Treatment of Dysphagia Flashcards
What is cervical auscultation?
Cervical auscultation is the use of a listening device, typically a stethoscope in clinical practice, to assess swallow sounds and by some definitions airway sounds
When can cervical auscultation be used?
During an evaluation and/or treatment!
What is the relationship between cervical auscultation and silent aspiration?
In instances of silent aspiration, you may hear changes in their breath sounds that you couldn’t hear unless completing cervical auscultation
(Stridor or wet breath sounds)
How do you know which exercises you should have the patient do?
Base the treatment off of what symptoms you observed during the swallow assessment/MBSS? e.g. Poor bolus control/cohesion? Anterior loss of the bolus? Oral residue? Pre-swallow spillage? Pharyngeal residue? Aspiration before the swallow? Aspiration after the swallow?
Once you know what the symptom is, what’s the next step?
Figure out the physiological cause of the symptoms you observed.
e.g.
Poor bolus control BECAUSE of impaired Lingual/labial strength?
Impaired oral sensation?
Decreased tongue base retraction?
Decreased hyolaryngeal excursion?
Decreased pharyngeal constriction/peristalsis?
Decreased opening of the UES?
Once you’ve identified the symptoms through a swallow assessment and identified a physiological cause of those symptoms, what’s next?
TREATMENT!
i.e Compensation (diet modification, postural changes), Facilitation (exercises), or both!
Describe compenstion as a treatment strategy.
Techniques designed to compensate for lost function
Compensatory treatment procedures are those that control the follow of food and eliminate the patient’s symptoms without necessarily changing the physiology of the swallow.
- Logemann (1998)
Describe facilitation as a treatement strategy.
Improve function or change the swallow physiology.
These are the EXERCISES designed to produce a change in the way someone swallows.
Is there a time when you would ONLY use one approach? (Only facilitation or only compensation)
ONLY Compensation: If it’s a progressive disease, compensation might be the best option so they aren’t more fatigued than necessary.
ONLY Compensation: Laryngectomy or other surgeries that prevent the patient from accomplishing a facilitating strategy.
ONLY Facilitation: this is a bit rarer because even if the patient isn’t using a compensatory strategy, the SLP might be compensating in therapy. e.g. Reducing the size of the bolus, the texture of the bolus, etc.
What specific strategies are presented in compensation treatment?
Includes changes in:
Posture
Head turn, chin tuck, changes in seating
Food/liquid texture
Thickened liquids, pureed foods
Food placement
Placing bolus on the stronger side of the mouth
Food presentation
Special utensils/cups
What does ‘facilitation’ consist of? Which exercies?

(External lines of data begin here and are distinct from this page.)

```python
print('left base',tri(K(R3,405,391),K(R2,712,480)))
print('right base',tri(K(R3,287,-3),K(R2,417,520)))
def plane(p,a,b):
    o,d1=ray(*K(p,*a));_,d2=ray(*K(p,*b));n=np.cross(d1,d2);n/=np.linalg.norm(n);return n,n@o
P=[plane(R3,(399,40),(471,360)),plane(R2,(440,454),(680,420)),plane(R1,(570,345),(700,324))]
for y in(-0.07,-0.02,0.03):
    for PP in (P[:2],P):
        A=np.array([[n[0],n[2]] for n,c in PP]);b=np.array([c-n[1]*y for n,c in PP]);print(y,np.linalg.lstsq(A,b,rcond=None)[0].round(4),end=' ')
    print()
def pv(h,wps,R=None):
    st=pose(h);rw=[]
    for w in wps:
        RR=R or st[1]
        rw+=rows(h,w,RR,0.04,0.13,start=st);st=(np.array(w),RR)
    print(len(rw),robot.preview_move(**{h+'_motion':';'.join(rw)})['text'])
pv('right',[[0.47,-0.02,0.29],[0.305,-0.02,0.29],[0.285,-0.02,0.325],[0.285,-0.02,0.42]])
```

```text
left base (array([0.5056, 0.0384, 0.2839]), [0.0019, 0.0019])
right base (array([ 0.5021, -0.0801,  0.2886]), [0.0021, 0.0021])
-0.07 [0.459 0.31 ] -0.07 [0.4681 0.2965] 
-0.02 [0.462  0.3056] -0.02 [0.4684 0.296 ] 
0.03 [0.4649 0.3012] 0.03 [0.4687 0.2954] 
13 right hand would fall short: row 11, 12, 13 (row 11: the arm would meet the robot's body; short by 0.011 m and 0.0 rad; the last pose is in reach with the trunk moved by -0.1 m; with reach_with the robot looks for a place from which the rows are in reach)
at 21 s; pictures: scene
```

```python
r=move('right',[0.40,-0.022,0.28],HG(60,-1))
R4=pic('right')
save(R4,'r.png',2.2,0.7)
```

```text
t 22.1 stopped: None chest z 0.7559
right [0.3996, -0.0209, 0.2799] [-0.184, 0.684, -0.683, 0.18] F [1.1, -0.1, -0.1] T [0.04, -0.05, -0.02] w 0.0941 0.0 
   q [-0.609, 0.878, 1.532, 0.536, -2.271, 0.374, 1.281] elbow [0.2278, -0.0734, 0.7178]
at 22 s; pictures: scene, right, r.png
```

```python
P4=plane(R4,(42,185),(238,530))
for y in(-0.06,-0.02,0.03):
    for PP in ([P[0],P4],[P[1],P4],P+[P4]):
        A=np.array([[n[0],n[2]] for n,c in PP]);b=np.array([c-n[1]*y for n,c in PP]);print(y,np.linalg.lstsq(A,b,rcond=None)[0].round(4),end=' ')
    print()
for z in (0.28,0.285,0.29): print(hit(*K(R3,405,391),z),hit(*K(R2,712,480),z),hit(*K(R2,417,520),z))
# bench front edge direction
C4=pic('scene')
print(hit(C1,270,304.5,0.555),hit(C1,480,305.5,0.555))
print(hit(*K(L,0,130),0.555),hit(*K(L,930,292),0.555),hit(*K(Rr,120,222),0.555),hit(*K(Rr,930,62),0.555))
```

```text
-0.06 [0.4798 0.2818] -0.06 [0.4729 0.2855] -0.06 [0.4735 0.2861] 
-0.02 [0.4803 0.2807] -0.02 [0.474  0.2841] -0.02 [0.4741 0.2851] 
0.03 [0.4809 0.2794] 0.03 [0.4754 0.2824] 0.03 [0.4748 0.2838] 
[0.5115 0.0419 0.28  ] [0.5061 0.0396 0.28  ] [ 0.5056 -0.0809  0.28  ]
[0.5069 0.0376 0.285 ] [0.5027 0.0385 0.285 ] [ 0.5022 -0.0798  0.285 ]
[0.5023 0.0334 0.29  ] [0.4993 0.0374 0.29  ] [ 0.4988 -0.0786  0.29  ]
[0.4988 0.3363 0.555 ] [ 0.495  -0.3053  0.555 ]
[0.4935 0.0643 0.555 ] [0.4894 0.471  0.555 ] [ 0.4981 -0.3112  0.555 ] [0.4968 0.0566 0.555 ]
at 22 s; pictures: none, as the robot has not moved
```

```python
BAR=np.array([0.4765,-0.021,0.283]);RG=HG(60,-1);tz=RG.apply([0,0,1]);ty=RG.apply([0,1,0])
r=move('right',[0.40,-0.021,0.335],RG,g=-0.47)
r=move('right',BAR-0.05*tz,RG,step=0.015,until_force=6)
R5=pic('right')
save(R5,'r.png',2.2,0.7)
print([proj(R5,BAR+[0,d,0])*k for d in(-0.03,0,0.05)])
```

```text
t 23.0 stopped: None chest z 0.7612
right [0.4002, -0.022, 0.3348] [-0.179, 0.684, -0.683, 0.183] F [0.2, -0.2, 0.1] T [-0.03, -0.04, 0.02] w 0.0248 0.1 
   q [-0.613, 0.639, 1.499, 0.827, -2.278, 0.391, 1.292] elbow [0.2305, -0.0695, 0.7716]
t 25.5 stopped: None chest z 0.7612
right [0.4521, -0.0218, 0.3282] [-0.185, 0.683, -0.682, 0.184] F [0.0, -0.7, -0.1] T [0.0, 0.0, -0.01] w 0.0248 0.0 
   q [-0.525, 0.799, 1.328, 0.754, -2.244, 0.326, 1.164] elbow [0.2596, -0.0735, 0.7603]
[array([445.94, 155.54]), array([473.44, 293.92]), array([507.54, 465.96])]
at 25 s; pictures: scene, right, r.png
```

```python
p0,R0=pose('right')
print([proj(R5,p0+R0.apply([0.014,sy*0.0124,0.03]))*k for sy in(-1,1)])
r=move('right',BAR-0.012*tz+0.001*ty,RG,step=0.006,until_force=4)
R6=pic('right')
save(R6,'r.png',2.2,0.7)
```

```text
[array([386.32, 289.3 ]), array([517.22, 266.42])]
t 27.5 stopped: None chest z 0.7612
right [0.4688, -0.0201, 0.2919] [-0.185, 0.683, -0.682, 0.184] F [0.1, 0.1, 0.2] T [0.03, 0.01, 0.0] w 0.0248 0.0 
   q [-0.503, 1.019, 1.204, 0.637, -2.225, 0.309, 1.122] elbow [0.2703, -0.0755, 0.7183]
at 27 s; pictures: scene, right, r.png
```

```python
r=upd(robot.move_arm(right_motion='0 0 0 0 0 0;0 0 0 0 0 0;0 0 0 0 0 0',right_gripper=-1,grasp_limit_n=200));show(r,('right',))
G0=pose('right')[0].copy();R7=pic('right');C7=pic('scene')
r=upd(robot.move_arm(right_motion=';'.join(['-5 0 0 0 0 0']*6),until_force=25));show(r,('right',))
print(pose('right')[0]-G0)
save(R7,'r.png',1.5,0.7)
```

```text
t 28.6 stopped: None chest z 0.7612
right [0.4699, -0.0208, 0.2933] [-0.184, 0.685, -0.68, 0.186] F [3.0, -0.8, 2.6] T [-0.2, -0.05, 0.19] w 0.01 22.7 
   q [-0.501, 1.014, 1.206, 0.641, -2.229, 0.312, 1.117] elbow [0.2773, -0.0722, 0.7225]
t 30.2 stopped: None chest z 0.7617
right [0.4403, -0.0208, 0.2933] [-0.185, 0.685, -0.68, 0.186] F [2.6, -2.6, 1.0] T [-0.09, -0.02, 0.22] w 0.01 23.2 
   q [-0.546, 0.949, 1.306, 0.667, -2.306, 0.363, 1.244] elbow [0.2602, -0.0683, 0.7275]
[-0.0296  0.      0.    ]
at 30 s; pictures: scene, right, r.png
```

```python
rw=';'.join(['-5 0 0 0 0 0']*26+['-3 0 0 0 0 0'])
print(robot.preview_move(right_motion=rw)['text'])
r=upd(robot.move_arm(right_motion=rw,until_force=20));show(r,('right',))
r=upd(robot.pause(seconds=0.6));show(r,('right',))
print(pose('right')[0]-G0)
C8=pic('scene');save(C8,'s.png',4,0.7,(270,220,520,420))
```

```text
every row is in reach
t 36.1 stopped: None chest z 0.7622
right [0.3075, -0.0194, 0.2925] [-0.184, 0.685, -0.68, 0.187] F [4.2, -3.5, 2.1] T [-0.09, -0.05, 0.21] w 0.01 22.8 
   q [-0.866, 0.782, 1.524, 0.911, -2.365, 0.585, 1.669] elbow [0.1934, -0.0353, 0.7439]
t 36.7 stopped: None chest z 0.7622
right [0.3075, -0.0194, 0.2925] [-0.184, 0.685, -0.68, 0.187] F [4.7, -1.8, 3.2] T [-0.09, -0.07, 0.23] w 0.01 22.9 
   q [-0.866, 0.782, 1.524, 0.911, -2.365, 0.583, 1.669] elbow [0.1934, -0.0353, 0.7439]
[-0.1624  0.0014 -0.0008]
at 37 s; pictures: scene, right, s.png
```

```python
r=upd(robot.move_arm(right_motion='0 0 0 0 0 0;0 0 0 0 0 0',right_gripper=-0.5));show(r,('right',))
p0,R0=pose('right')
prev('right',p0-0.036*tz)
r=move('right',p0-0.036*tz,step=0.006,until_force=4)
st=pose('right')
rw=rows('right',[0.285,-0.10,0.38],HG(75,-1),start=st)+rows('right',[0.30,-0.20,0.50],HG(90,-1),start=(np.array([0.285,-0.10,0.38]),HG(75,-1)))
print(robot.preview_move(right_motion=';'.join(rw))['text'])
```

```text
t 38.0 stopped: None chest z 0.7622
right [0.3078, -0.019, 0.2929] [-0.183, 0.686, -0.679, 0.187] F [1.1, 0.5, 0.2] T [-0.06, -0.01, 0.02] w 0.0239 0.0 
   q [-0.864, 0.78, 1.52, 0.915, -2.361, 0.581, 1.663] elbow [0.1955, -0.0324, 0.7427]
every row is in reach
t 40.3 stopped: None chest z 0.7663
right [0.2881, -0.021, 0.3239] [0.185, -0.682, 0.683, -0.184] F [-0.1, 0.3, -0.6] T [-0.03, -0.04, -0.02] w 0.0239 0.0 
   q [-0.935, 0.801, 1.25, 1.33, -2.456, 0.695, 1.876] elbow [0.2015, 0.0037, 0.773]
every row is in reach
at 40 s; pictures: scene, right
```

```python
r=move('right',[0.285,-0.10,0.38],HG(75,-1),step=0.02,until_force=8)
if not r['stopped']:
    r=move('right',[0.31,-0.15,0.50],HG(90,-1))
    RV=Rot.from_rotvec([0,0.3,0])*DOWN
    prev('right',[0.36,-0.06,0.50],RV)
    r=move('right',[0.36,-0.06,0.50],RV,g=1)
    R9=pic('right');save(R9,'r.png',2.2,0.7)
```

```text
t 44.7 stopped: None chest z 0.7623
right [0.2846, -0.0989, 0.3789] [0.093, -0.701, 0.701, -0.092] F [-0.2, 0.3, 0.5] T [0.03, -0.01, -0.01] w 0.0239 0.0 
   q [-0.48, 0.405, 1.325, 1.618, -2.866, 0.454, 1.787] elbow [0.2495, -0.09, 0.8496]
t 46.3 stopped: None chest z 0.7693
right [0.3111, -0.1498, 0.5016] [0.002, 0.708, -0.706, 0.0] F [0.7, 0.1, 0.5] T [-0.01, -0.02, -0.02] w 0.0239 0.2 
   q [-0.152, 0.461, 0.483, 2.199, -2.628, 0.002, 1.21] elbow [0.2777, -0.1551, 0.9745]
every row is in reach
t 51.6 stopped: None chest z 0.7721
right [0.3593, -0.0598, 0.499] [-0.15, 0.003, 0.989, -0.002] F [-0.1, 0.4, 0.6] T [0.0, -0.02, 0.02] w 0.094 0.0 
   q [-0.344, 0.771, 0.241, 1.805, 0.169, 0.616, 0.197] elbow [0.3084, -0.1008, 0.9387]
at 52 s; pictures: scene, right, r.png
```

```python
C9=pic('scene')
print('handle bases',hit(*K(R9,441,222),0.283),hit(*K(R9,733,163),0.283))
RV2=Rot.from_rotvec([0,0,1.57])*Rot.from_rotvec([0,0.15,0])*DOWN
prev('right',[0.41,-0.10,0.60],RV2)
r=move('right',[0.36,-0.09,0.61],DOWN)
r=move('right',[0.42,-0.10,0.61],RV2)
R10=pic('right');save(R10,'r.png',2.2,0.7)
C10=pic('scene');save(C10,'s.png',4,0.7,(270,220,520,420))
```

“Traditional Dysphagia Therapy”
Consists of various exercises to improve the impaired physiologic function.
Lingual/labial strengthening and range of motion exercises
Hyolaryngeal exercises
Mendelsohn maneuver, Shaker, Chin-tuck against resistance
Tongue base strengthening exercises
Masako, effortful swallow
Pharyngeal strengthening exercises
Supraglottic swallow
What are some hyolaryngeal exercises mentioned in class?
Hyolaryngeal exercises:
Mendelsohn maneuver, Shaker, Chin-tuck against resistance
Which co-existing impairments can impact your dysphagia treatment?
Aphasia Apraxia Cognition Stroke ALS Parkinsons Dimentia
When working with a patient who has a co-existing impairment with dysphagia, what is your first question?
What is the extent of the cognitive/language impairment?
e.g.
Can the patient attend to a bolus in their mouth?
Can the patient attend to a task for >2 minutes?
Can the patient follow verbal/visual directions?
What is neuromuscular electrical stimulation/vital stim?
An electrical current is used to stimulate the nerves either superficially via the skin or directly into the muscle in order to stimulate the peripheral nerve.